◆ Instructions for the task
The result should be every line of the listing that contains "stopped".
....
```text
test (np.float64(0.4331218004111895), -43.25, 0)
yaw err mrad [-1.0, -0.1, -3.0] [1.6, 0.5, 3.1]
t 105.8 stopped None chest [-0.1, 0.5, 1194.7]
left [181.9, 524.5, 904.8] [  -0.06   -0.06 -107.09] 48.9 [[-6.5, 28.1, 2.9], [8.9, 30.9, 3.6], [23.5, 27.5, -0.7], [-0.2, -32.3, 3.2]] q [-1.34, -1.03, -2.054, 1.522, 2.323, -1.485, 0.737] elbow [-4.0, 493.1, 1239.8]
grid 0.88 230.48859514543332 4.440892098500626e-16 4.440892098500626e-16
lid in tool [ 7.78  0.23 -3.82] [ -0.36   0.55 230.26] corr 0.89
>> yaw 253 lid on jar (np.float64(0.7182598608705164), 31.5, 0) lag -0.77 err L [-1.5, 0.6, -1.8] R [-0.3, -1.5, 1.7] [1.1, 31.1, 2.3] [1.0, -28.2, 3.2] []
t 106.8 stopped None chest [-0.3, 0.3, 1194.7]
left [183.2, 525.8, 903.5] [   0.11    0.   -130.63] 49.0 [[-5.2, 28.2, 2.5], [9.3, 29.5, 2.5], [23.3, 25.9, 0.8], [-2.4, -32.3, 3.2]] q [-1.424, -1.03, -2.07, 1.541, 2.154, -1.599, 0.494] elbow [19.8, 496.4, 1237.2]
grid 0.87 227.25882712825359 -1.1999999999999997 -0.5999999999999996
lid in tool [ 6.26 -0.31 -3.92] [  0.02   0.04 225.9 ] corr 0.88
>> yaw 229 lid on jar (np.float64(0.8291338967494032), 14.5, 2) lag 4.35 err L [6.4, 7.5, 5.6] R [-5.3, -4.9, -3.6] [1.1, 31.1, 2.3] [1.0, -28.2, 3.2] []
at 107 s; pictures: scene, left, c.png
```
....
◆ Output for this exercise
t 105.8 stopped None chest [-0.1, 0.5, 1194.7]
t 106.8 stopped None chest [-0.3, 0.3, 1194.7]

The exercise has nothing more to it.